To take on this ambitious goal, I joined forces with Dr. Erin Parks of the UC San Diego Eating Disorders Center, who had over a decade of clinical and academic expertise. She had also been trying to plug holes in the system using the FBT model, but knew that she needed to think bigger to get help to everyone who needed it. Together, we designed Equip to be what status quo treatment was not: accessible and effective.

To tackle that first element, we made Equip fully virtual, which research shows is as effective as in-person care. We also prioritized insurance coverage, partnering with more than 13 major commercial plans and Medicaid so that money wouldn’t keep families from care. Our price point is also a fraction of the cost of residential treatment.

As for that second element, we built upon FBT, pairing each family with a dedicated five-person provider team that provides the comprehensive, encompassing support they need.
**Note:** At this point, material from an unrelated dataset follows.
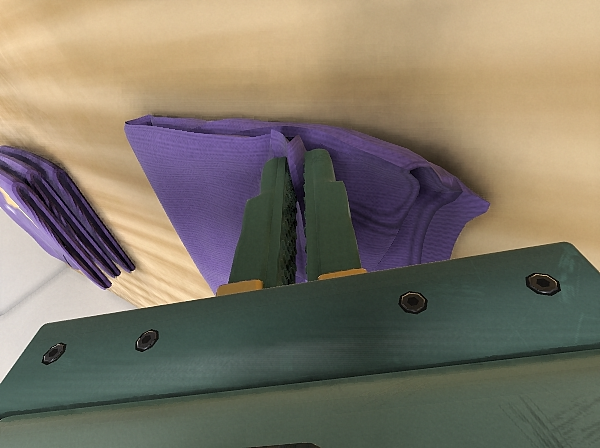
That team includes a therapist, dietitian, and medical provider, as well as peer and family mentors – people who’ve been through treatment and made it to the other side. We built a robust and independent research team to constantly evaluate and improve upon our approach, and it’s working: A full 92% of our patients are getting better.

Equip didn’t exist when I needed help, but I was lucky and privileged enough to have a family who could clear the hurdles to effective treatment. Their efforts made my life today possible. But many don’t have that luck and privilege, and so every day at Equip we work to tear down more hurdles. And once they’re all clear, and everyone has access to the treatment they need, the possibilities for each of those lives will be endless.

Kristina Saffran is the co-founder and CEO of Equip and co-founder and board member of Project HEAL.